It is very easy to get drawings and layouts out of Rhino into production, but getting dynamic info out of Rhino in a streamlined manner without plugins not so much, or meybe I’m not aware of Rhino’s tools enough or the right workflow.

Like this script that may solve my need to export that data in a structured manner:

Only to find it after half of a workday digging in the forum, Google, dozens of not uptated third party plugins, buried in a comment of a thread for a script that may or may not stop working someday.

My background is is jewelry, and I’m just starting to work on mass production of CNC cut parts for home furniture and architecture, in wood and sheet metal.

Maybe I don’t know the right workflow, or the right tool, but how architects and engineers have been getting hundreds of parts data ou of Rhino for the last 20 years? By hand?

Mixing ConvertTextToBlockAttribute with UserText, and text fields kinda works, but the Match function in UserText copies the keys AND the values from one block to another but the function doesn’t work anymore(?). And can I get a table (csv?) from it?

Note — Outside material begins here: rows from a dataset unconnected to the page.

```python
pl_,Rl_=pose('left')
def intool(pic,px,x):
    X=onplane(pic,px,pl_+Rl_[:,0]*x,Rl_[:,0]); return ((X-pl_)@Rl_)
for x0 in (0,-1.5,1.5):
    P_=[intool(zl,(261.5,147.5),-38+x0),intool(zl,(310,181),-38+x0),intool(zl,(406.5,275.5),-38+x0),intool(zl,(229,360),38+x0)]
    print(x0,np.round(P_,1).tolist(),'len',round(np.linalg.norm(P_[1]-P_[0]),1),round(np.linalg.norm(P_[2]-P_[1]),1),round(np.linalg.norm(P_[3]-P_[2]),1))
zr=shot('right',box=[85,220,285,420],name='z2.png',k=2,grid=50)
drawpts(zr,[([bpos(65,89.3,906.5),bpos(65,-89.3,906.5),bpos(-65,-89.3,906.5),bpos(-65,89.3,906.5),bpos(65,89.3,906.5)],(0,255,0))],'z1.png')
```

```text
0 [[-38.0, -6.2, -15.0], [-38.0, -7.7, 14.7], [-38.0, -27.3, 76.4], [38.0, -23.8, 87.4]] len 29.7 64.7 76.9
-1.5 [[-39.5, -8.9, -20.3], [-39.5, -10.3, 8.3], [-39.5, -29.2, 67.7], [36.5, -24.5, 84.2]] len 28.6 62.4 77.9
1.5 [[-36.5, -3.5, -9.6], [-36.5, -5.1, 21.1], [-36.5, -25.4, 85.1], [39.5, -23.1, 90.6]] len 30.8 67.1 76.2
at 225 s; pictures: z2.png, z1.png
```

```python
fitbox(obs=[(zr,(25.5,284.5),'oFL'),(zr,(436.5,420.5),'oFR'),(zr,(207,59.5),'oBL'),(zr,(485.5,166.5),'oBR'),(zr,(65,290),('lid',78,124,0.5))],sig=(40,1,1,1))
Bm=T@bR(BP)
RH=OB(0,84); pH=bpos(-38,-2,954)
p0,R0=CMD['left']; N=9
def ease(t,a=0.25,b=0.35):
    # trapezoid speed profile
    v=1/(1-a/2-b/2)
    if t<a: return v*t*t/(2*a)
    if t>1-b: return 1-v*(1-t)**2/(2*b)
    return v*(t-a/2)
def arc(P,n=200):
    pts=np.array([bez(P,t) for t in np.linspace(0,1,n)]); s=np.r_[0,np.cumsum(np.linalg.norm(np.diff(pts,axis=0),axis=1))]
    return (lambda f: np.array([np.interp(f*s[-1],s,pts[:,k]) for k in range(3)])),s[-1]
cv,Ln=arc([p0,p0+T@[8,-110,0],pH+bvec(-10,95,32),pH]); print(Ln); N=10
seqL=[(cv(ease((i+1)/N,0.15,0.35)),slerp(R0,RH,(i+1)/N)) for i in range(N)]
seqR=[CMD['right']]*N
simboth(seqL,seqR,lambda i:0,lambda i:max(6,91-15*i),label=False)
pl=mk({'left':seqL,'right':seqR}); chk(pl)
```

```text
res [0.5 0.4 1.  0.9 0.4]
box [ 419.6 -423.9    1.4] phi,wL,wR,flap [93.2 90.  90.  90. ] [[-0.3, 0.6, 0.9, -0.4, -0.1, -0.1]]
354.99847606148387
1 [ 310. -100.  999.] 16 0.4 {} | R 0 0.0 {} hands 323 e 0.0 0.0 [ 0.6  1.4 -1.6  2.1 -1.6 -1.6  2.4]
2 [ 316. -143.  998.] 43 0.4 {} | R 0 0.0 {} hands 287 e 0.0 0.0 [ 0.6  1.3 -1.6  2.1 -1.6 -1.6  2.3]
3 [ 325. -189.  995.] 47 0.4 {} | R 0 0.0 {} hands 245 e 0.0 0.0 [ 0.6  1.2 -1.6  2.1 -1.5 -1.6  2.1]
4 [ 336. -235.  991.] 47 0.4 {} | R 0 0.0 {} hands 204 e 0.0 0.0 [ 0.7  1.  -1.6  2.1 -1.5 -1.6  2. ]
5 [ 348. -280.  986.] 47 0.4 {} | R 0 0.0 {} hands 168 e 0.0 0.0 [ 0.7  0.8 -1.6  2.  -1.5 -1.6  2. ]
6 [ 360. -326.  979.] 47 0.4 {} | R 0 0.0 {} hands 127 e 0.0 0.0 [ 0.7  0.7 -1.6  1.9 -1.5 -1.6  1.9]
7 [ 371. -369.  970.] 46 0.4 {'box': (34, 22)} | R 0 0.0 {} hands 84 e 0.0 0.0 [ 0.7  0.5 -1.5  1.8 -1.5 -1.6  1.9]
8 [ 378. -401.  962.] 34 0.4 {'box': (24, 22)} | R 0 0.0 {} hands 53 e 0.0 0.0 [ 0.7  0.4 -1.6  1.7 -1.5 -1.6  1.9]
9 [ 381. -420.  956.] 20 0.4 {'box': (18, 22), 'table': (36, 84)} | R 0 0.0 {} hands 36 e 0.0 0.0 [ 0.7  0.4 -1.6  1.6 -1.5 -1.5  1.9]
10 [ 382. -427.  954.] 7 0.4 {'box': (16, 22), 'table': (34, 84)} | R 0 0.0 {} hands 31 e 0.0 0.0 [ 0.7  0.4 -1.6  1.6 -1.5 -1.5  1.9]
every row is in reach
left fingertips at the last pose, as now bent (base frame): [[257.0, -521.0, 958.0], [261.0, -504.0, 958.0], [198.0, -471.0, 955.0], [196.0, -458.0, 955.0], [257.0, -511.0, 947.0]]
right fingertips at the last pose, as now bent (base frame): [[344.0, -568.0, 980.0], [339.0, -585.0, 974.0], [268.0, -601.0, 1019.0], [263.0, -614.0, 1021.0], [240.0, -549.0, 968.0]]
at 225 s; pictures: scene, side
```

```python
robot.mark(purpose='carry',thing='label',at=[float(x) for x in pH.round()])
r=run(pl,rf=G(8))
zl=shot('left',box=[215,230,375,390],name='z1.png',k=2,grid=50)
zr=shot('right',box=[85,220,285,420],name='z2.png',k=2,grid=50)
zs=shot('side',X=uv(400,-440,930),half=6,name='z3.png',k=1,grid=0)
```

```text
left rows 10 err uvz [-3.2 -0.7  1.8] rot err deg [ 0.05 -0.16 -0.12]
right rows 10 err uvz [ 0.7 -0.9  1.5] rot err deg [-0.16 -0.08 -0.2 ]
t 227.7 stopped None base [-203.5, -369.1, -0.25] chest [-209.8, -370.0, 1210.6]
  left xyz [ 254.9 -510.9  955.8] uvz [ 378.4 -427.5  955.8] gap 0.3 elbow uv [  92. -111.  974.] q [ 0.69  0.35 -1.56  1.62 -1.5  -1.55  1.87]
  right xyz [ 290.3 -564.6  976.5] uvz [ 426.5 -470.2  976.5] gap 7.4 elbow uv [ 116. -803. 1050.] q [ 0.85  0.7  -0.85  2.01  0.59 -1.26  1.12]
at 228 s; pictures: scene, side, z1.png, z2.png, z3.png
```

Dale, sorry for the wall of text, don’t waste time on trying to solve my particular issue, I still got some learning to do, but my point is that Rhino has the largest part of it’s user base using it for architectural and building, and a native data export functionality like Mary’s script was not included in Rhino untill this day (and isn’t). (Or maybe I don’t know how to do it)

In the other hand, you guys are the most helpful and supportive software company that I now, handling individual needs and wishes on a daily basis, so congratulations to the whole team that directly listen to us users.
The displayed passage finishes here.